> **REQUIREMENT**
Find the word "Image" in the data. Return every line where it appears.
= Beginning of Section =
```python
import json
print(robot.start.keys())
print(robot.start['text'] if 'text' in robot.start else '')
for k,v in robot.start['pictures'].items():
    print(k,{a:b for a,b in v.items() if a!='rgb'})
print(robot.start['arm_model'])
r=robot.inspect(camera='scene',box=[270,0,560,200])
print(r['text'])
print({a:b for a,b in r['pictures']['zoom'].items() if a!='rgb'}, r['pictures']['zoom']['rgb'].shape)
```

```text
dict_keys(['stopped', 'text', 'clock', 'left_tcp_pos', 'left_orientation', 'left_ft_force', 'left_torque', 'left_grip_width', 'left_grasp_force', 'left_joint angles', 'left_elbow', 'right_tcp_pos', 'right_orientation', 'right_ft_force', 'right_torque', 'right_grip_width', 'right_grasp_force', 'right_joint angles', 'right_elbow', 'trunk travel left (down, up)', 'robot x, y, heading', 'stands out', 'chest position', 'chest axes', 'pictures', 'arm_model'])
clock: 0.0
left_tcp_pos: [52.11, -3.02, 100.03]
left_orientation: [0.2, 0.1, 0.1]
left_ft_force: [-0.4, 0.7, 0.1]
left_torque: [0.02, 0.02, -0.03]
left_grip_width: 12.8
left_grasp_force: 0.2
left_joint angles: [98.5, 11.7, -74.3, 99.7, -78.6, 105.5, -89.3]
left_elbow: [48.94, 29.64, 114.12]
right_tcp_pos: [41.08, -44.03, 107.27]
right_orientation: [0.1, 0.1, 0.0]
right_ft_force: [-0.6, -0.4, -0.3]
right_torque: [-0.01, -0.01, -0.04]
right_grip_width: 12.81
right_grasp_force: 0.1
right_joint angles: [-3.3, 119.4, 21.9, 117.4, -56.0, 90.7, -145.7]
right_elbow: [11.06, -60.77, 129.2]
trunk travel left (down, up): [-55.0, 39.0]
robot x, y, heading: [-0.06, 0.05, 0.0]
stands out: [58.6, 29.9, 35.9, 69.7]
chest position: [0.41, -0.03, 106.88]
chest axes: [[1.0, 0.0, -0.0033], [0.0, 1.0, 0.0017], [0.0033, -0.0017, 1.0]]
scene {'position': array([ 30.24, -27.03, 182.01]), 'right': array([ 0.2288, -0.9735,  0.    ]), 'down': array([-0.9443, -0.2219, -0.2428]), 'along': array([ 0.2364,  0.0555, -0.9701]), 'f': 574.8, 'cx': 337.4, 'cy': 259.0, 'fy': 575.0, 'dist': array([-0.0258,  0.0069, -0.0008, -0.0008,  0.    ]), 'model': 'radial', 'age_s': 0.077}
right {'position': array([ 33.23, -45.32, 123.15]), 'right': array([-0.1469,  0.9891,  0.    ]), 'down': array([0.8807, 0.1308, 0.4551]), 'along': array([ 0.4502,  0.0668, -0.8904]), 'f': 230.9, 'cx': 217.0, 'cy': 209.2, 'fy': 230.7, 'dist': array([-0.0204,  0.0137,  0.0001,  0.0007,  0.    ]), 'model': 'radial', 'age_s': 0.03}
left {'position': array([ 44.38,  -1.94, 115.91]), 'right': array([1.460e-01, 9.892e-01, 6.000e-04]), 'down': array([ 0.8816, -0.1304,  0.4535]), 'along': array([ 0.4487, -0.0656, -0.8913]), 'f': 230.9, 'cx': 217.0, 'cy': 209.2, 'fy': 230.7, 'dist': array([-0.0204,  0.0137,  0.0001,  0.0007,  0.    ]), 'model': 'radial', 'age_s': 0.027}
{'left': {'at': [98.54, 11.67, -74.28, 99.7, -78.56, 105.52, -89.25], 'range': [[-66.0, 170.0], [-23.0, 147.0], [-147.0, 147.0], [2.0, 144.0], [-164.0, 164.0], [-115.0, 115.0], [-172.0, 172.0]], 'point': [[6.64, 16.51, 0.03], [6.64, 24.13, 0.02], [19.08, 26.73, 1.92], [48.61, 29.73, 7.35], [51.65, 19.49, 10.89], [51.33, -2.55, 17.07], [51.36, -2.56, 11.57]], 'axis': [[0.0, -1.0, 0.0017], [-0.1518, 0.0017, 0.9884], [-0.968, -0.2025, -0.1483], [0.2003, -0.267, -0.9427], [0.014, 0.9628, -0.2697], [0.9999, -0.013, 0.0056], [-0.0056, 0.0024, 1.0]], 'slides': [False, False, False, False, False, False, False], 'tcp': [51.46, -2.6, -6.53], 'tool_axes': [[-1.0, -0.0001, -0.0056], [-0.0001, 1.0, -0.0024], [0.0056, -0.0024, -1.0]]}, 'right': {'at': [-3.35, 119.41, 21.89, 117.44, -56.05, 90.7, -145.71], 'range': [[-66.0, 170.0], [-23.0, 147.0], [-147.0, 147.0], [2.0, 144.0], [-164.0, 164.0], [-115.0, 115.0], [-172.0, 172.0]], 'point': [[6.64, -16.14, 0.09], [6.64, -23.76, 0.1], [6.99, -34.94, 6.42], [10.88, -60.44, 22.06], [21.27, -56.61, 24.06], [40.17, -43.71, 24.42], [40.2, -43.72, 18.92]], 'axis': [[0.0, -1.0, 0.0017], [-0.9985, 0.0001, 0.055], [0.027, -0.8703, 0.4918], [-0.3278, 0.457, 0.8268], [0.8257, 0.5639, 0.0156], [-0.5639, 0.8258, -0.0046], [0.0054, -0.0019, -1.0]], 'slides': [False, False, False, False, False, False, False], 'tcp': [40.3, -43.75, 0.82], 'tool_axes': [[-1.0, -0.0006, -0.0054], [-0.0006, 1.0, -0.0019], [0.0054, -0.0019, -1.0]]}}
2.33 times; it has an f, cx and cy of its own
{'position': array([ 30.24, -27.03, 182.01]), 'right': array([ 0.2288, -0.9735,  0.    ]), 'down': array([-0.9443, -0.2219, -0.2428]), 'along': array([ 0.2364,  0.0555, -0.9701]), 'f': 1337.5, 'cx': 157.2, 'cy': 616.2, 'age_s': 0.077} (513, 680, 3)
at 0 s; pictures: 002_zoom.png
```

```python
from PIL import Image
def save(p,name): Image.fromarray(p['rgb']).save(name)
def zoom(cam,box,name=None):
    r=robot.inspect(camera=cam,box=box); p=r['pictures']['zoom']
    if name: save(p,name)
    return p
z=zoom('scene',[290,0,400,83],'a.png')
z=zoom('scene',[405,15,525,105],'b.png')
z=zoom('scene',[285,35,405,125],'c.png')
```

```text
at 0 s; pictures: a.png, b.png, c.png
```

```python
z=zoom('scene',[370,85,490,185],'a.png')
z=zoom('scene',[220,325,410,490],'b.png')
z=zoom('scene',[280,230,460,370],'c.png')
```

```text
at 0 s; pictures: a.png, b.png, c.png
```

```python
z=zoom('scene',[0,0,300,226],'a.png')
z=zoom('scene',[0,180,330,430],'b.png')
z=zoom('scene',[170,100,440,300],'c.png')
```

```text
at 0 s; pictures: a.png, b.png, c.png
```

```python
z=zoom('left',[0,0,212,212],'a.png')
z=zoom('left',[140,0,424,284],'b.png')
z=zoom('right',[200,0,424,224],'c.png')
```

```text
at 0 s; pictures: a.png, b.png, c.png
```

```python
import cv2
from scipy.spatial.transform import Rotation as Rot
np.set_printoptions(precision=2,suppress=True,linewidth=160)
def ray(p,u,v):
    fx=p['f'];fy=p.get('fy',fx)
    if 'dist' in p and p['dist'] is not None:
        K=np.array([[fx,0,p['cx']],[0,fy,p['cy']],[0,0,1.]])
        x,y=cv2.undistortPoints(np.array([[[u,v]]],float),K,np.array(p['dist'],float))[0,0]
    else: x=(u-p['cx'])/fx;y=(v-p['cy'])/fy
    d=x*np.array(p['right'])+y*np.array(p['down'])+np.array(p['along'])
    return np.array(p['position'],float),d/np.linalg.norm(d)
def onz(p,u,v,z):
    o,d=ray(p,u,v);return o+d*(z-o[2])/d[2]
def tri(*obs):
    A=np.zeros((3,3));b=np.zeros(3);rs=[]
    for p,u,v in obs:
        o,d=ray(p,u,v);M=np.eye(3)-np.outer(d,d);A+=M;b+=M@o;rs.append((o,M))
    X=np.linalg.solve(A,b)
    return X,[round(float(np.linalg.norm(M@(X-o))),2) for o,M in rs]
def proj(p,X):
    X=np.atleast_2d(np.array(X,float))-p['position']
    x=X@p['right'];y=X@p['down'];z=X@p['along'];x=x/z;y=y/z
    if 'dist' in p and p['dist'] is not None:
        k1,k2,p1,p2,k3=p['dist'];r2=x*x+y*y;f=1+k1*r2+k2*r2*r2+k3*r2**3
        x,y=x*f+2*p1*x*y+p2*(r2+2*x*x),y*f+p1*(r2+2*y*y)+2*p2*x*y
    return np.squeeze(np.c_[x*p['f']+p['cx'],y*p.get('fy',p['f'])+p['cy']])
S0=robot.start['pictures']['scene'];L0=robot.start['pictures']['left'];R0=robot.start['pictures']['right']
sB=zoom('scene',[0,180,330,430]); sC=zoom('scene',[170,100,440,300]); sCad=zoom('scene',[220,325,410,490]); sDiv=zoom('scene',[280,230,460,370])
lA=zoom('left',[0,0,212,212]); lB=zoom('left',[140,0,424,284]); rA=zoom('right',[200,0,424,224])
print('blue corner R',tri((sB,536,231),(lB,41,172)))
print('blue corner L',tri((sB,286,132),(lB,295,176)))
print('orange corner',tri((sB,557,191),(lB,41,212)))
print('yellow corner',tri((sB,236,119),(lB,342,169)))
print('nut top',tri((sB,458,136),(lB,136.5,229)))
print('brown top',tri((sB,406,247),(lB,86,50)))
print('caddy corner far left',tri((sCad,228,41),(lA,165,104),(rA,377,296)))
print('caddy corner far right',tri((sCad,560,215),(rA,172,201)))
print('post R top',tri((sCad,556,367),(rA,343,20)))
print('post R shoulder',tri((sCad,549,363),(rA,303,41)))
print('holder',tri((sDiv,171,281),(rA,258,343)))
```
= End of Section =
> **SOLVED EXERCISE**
from PIL import Image
def save(p,name): Image.fromarray(p['rgb']).save(name)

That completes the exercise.